Soon after socialist councilmember Kshama Sawant ended the opening speaking portion of last night’s anti-Trump protest at Westlake, drawing deafening cheers with her call to “occupy inauguration day,” a small scuffle broke out on the edge of the crowd.
A man wearing a U.S.A. flag bandana and a shirt proclaiming “One Nation Under GOD” began to shout “Respect God! Respect Trump! Respect Trump!” A woman, one of the many in the crowd with the Cascadian flag draped around her shoulders like a cape, jabbed her finger toward the man, her face twisted up in raw disbelief. “Respect Trump?” she exclaimed. “Respect a rapist? Would you respect Trump if he had raped your mom?” [Referencing Trump’s numerous rape and sexual assault allegations and “grab her by the pussy” recording.]
“You’re making my God look bad!” another woman in the crowd shouted at the man.
“If there was a God,” an older, weary looking man sighed, “Trump would not be in office.”
Maybe it was all the Cascadian flags dotting the thousands-strong throng—a symbol charged with new energy thanks to the West’s solid blue electoral wall—or maybe it was the overwhelming, once-stigmatized socialist sentiment and messaging on display that Sawant and Bernie Sanders have normalized—but Seattle couldn’t have felt any further from the United States last night. At one point, another woman wearing a Cascadian flag, holding a sign with the message “We can secede,” let out one of the most primal, guttural screams I have ever heard in my life, echoing through downtown for what seemed like a whole solid minute. The crowd responded with stunned applause. They knew the feeling.

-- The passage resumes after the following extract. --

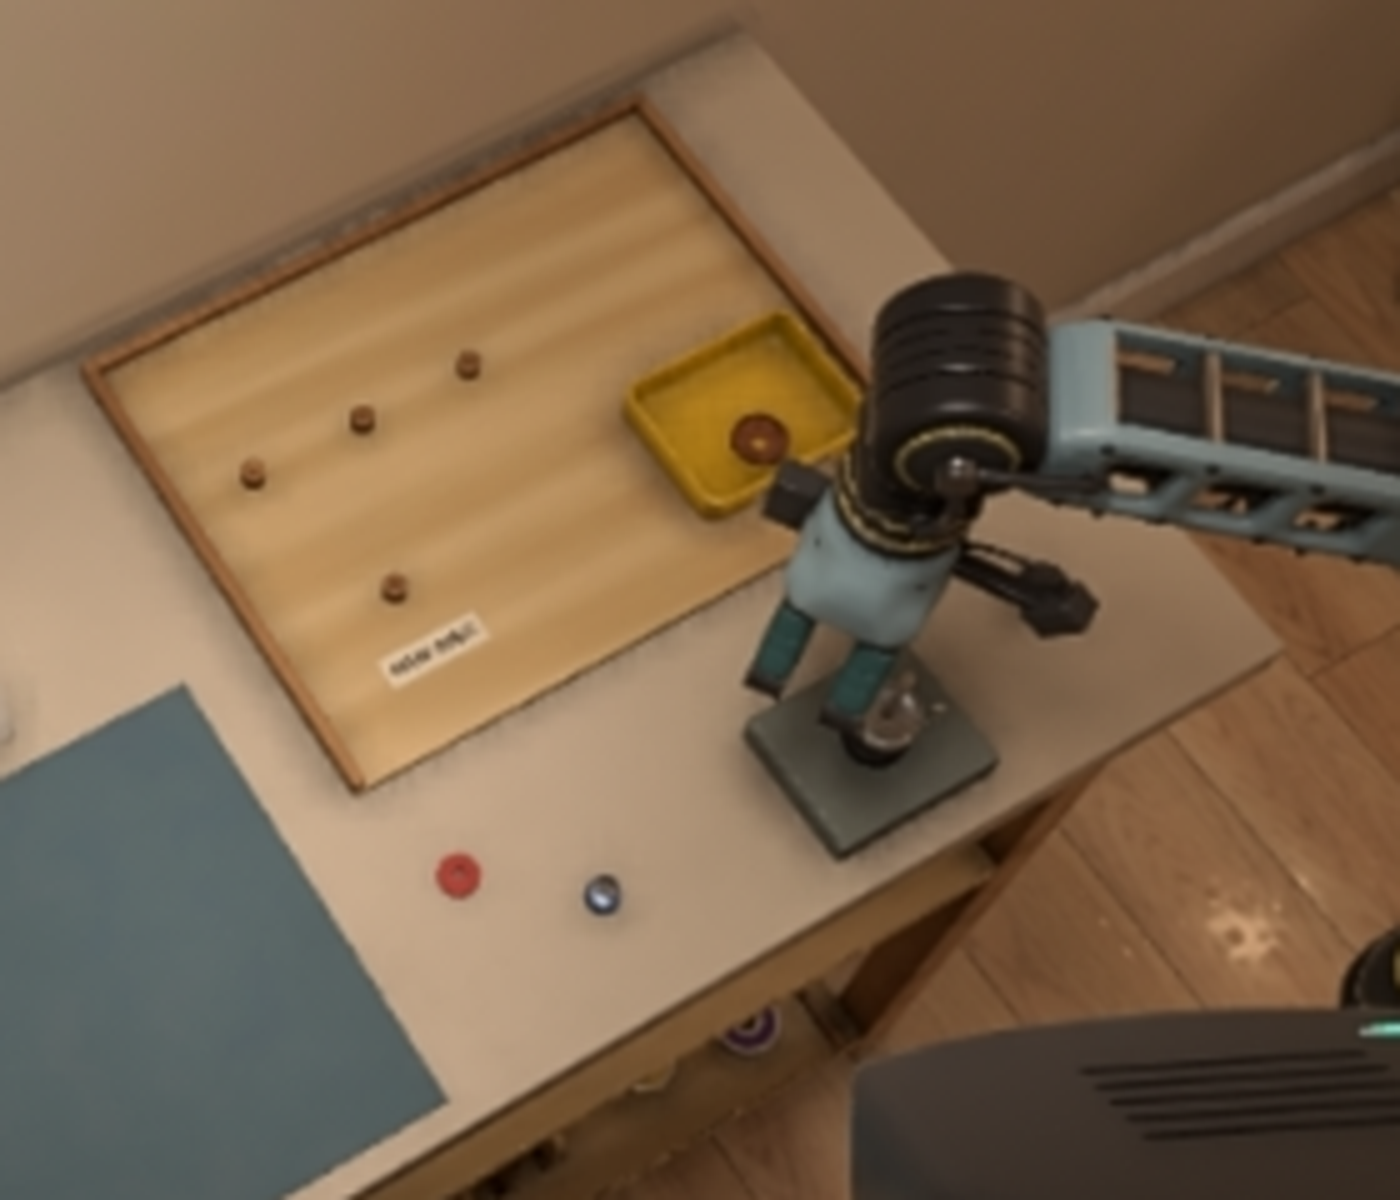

But the most startling thing about last night’s peaceful Anti-Trump protest (which, contrary to confusing initial news reports, was unrelated to the shootings downtown), was how truly intersectional it was. The crowd was unified not just in their disgust for Trump, but in their support for a huge range of issues emblazoned on the sea of signs and banners that flooded the streets. “Not My President” may have been the bedrock chant of the protest, but it was remarkable how fluidly and dynamically that chorus shifted throughout the night. “Black Lives Matter!” “Water is Life!” ” Her body, her choice!” “Hey hey, ho ho, misogyny has got to go! Hey Hey, ho ho, racism has got to go!” “Immigrant Rights!” “No Anti-Gay, No KKK, No Facist USA!” “Pussy grabs back!” Each credo was given voice in turn by the crowd—one made up of people of color, white folks, LGBTQ folks, indigenous Americans, young people, old people, men and women—a voice that grew stronger as the cries of “off the sidewalks into the streets!” drew bystanders in. None of the drivers stalled by the march seemed peeved—almost all honked in support, reaching their hands out for high fives or balled up fists of solidarity. A woman driving a Microsoft Connector bus filmed the procession through the window with her phone, smiling and nodding.
For many, the past two days have felt something akin to a waking nightmare, or the beginning of an ending. But the strength and vindication of Seattle’s community last night was a palpable, cathartic antidote to that despair—a reminder that, as many signs echoed, “this isn’t over.” Take Ann, a woman in the crowd who was marching despite the fact that she’d just had foot surgery. She wheeled herself along, chanting with the crowd with her foot in a brace, one leg on a knee scooter, and a crutch under her right arm.
“There was no hesitation about coming to this,” she told me. “I needed to be surrounded by like-minded people. The only day that’s been worse is the day my parents and brother died. I feel like everything I’ve fought for my whole life has been taken away.” Tears began falling down her face. “The only thing giving me hope is these young people out here, marching.”
If Seattle’s promises hold true, there are many more marches to come.